On dénombre aujourd’hui plus de 3 500 franchises Tim Hortons au Canada, près de 1 000 aux États-Unis et 38 dans le golfe Persique. Malheureusement, Tim Horton n’a jamais eu la chance de voir une franchise dans sa ville natale de Cochrane. La ville du nord de l’Ontario n’a eu son café Tim Hortons qu’en 1994, 30 ans après l’ouverture du premier café, à Hamilton.

L’entreprise fait honneur à l’esprit sportif de Tim Horton, notamment à travers le programme Timbits Minor Sports. Chaque année, Tim Hortons parraine des milliers d’enfants âgés de quatre à huit ans à travers le Canada et les États-Unis pour leur offrir la chance de pratiquer un sport, qu’il s’agisse du soccer, du baseball ou, bien entendu, du hockey.

Records et reconnaissance

Si l’héritage le mieux connu de Tim Horton demeure sa chaîne de cafés, on se souvient aussi de son importante contribution aux Maple Leafs de Toronto durant sa carrière de près de 20 ans au sein de l’équipe.
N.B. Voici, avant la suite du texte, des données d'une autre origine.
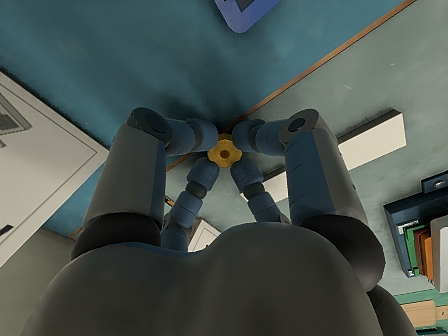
Il demeure pour beaucoup l’un des joueurs les plus forts de son sport. En 1 446 parties en saison régulière dans la LNH, Tim Horton marque 115 buts, récolte 403 aides et accumule 1 611 minutes de pénalité.

Au cours de sa carrière, Tim Horton fait partie de quatre équipes gagnantes de la Coupe Stanley, est choisi pour faire partie de la première et la deuxième équipe des étoiles de la Ligue nationale de hockey à trois reprises pour chacune, et reçoit en 1969 la Coupe Mémorial JP Bickell. En 1977, il est introduit au Temple de la renommée du hockey de manière posthume. Au cours de la saison 1995-1996, les Sabres de Buffalo retirent le chandail no 2 de Tim Horton; les Maple Leafs honorent aussi le no 7, qu’il a porté pendant ses années à Toronto. En 1995, il est choisi parmi les joueurs de l’équipe étoile toutes époques confondues chez les Maple Leafs. Sa ville natale de Cochrane rend hommage à Tim Horton en fondant un musée à son honneur, qui fait désormais partie du Tim Horton Events Centre.

Le 3 octobre 2014, Postes Canada imprime une collection de timbres, hommage à six défenseurs légendaires de l’époque des six équipes originales de la Ligue nationale de hockey (1942-1967) : Tim Horton y figure aux côtés de Bobby Orr, Pierre Pilote, Red Kelly, Doug Harvey et Harry Howell.